Quenching‐Induced Three‐Phase Heterostructured Catalysts for Oxygen Electrocatalysis with Lattice Oxygen Participation

Abstract Lattice oxygen‐mediated mechanism of oxygen evolution reaction can overcome the scaling relations‐induced limitations imposed by conventional adsorption evolution mechanism, but faces challenges in maximizing activation of lattice oxygen species. The flexible structure of three‐phase heterostructured catalysts provides the possibility for high‐performance electrocatalysis, yet still face the bottleneck of synthesis difficulty and insufficient regulation.

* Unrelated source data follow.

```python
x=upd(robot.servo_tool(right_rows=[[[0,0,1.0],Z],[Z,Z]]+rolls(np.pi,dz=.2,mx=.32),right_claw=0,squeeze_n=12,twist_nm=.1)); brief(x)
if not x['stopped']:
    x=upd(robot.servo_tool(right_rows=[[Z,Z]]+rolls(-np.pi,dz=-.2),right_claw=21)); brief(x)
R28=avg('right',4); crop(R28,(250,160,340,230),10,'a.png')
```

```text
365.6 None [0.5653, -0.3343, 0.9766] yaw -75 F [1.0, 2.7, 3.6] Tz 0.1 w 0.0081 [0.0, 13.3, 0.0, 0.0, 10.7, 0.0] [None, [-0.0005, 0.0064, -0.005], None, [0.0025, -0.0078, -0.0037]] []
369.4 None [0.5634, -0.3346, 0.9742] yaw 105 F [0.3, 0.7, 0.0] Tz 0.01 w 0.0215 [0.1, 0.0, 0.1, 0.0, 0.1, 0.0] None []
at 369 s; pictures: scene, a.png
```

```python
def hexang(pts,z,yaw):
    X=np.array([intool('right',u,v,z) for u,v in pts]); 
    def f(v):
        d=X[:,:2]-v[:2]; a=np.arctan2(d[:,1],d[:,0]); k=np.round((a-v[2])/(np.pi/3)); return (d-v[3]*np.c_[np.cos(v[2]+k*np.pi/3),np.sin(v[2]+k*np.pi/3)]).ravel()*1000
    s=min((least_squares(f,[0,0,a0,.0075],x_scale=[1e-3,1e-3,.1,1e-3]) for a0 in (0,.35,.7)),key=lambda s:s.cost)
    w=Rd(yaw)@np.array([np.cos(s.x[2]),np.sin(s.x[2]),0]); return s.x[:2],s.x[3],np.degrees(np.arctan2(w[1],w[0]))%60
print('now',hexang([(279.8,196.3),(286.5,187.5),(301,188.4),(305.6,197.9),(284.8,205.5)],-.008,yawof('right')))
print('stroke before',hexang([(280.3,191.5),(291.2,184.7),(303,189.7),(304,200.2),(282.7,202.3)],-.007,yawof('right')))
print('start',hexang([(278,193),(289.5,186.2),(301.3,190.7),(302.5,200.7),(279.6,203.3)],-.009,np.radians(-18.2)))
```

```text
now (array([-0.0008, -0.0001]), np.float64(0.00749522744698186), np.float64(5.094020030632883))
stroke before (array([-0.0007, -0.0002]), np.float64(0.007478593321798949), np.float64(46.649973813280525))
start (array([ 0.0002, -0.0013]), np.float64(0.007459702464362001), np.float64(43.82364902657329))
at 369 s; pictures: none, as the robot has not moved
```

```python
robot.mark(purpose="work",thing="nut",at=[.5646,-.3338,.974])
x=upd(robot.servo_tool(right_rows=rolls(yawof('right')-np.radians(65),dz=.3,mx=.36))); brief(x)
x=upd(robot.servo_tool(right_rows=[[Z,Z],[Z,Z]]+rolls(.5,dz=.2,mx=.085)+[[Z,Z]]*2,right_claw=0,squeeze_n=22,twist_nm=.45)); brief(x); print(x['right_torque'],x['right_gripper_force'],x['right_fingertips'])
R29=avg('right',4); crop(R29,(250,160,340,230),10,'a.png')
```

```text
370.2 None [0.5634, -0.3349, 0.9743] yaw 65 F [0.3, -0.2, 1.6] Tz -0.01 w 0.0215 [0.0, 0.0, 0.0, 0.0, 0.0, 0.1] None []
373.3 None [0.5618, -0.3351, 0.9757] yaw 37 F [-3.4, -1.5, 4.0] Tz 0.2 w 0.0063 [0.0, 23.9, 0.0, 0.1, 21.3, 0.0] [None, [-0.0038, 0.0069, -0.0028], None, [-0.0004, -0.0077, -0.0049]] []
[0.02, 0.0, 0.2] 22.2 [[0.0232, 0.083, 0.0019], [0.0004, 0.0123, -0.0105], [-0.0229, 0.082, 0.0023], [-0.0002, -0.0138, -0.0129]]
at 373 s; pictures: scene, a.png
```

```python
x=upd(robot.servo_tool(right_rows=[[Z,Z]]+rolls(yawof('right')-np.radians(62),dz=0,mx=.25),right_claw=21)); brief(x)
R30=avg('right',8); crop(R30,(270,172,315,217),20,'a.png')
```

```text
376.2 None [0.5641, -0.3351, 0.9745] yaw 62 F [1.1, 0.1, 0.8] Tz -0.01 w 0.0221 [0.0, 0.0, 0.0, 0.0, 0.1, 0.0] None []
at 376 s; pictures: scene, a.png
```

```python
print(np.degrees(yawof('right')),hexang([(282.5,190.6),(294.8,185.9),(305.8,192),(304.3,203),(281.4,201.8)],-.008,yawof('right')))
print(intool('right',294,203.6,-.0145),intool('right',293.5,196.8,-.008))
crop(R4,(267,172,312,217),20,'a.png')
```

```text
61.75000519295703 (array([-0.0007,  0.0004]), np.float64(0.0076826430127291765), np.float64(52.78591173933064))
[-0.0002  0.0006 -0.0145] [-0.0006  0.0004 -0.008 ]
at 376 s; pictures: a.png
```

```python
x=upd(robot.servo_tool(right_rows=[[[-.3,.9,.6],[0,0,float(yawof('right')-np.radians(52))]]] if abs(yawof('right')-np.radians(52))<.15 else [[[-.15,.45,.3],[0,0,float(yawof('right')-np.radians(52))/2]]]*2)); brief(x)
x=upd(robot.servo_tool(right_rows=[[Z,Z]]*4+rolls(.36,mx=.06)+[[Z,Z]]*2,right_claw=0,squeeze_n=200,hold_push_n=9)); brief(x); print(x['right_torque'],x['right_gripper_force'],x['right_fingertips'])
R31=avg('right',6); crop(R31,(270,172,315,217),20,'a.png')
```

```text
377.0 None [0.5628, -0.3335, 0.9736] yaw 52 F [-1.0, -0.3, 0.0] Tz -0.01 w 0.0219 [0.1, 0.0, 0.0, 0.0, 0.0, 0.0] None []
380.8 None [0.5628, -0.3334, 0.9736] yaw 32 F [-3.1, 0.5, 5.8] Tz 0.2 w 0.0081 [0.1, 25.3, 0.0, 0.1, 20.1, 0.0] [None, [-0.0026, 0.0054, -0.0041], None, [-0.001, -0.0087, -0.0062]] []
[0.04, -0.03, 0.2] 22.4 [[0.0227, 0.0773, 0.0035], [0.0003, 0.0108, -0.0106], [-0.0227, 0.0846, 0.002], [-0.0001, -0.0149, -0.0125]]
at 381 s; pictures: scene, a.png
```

Herein, a facile quenching route is proposed for the synthesis of core‐shell catalysts, and the influence mechanism of three‐phase heterostructure on quenching engineering is elucidated. High‐temperature LaNiO 3 nanoparticles are quenched in FeSO 4 solution to construct a LaNiO 3 /Fe(OH) 3 core‐shell structure by inducing rapid hydrolysis of Fe 2+ . The differential thermal expansion coefficient between LaNiO 3 and Fe 2 O 3 , as well as the three‐phase interfaces composed of core‐shell structure and amorphous/crystalline phases in Fe 2 O 3 shell, result in significant surface/interface regulation for LaNiO 3 /Fe 2 O 3 core‐shell catalysts during re‐quenching in Co(NO 3 ) 2 solution, including richer lattice distortion and defects, and more heteroatom doping. The derived three‐phase heterostructured catalysts exhibit significantly improved oxygen electrocatalytic activity with lattice oxygen participation, and the assembled liquid zinc–air batteries show excellent output power density and cycling performance. Our finding provides important insights into the synthesis of three‐phase heterostructured catalysts and the regulation of heterogeneous interfaces through quenching engineering.